Shares in Royal Dutch Shell fell despite the oil and gas giant revealing plans to return $125billion (£99billion) to shareholders over five years through dividends and share buybacks.

This is more than double the $52million (£41billion) handed to shareholders between 2011 and 2015.

Shell said it expects to pay for that with money from new projects, which it expects will generate $35billion, assuming oil remains priced at $60 per barrel.

It comes as Shell boss Ben van Beurden announced a ‘refreshed’ strategy for the ‘energy transition’.

The group said it expects to increase capital investments by around $30billion a year, focusing on deep water drilling and shale gas in particular.

‘Natural gas and liquefied natural gas are expected to continue to experience strong demand as the world tackles climate change, poor air quality and population growth,’ Shell said.

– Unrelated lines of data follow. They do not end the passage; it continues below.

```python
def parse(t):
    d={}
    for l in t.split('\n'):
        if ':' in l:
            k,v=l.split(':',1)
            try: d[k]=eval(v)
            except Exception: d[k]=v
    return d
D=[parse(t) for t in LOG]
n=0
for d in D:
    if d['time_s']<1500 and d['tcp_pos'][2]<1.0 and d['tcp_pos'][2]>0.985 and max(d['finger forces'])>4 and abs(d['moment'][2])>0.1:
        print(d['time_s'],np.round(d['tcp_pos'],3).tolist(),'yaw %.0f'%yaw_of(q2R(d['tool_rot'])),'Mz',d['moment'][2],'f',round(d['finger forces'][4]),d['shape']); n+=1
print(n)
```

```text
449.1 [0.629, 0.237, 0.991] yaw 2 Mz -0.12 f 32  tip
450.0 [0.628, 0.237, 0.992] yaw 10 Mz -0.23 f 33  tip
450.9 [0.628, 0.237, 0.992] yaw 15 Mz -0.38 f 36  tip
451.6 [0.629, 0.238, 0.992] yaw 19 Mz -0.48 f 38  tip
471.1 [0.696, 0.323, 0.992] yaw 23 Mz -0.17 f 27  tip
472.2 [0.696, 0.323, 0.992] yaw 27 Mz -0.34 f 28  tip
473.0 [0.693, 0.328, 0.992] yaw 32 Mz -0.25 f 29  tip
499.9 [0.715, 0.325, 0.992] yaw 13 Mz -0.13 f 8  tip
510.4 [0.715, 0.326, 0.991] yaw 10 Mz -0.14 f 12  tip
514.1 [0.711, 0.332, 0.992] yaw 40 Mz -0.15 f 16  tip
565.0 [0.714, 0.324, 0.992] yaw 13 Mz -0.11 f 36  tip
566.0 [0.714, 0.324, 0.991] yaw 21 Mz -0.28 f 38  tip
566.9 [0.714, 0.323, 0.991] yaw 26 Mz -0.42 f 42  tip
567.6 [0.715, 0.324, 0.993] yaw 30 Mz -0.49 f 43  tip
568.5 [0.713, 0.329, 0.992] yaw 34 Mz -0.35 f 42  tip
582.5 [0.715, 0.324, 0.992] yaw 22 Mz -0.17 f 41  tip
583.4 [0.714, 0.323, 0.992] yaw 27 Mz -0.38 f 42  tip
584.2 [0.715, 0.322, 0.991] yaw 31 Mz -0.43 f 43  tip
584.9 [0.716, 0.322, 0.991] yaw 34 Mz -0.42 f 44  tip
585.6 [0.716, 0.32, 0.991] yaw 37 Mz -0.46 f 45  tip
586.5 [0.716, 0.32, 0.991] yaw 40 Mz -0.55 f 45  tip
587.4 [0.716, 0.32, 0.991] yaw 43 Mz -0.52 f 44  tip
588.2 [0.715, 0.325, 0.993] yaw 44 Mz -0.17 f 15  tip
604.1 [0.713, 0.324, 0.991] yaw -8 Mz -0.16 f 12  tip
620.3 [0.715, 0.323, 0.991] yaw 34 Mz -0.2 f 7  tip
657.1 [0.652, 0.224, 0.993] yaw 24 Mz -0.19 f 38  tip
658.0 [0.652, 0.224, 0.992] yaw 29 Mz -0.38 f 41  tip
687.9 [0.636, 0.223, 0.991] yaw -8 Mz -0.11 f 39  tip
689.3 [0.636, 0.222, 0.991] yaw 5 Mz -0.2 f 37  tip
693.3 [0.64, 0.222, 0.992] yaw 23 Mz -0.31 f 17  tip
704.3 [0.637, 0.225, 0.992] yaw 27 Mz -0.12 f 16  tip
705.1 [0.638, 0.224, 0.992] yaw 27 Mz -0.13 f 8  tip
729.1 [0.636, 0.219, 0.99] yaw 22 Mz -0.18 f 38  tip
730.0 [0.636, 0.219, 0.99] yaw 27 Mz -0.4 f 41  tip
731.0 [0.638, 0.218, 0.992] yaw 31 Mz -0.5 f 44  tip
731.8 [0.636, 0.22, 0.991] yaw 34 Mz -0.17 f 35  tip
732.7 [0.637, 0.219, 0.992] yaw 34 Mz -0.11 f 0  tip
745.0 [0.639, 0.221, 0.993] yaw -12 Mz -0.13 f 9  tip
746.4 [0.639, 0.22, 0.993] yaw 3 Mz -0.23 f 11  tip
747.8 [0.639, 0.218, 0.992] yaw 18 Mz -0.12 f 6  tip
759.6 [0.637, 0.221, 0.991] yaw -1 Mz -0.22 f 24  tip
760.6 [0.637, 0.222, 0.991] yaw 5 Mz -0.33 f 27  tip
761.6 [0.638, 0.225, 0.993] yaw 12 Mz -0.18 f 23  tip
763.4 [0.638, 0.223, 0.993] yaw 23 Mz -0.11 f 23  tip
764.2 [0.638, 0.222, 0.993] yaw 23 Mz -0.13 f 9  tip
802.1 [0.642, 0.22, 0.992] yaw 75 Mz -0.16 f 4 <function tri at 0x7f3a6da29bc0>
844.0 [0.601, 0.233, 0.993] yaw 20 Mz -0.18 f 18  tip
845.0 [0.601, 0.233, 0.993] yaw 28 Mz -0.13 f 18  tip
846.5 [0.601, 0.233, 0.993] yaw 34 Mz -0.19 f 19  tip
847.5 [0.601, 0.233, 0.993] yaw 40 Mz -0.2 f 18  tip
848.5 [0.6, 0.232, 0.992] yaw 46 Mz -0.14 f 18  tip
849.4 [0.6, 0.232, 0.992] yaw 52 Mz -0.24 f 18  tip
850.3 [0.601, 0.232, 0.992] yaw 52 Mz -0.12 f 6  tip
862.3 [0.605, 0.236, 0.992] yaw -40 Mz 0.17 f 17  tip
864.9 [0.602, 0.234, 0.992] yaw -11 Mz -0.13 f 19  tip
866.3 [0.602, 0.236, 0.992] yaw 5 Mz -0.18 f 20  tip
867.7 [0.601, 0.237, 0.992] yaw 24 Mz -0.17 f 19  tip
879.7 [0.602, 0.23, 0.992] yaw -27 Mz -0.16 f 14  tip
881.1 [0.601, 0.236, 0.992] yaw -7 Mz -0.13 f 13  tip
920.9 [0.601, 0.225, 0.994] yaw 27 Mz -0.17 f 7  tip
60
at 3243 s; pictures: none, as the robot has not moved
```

In spite of the announcement, the oil and gas giant, which is the biggest company on the FTSE 100, saw shares fall 0.5 per cent to £24.60 towards the close.

Shell said it also wants to continue to grow its power business to take advantage of the increase in electricity usage, with the rise of electric cars.

The Anglo-Dutch company has already bought household energy firm First Utility and rebranded it Shell Energy.

Van Beurden said: ‘All this adds up to a forward-looking strategy that ensures Shell is well-placed to continue to deliver a world-class investment case and thrive in the energy transition.’

Boss van Beurden has been leading an ambitious cost-cutting drive since the industry was buffeted by the 2014 oil price crash.

The group has seen profitability rise in recent years on the back of a rebound in the cost of crude.

Graham Spooner, investment research analyst at The Share Centre said: ‘Shell shares were down in early trading following the announcement. However, the CEO talks of an ‘energy transition’ and is confident of the company being well-placed to reward investors.

‘The outlook therefore appears to be promising but investors should be wary that any material fall in oil prices could once again raise questions about the company’s ability to maintain its dividend.’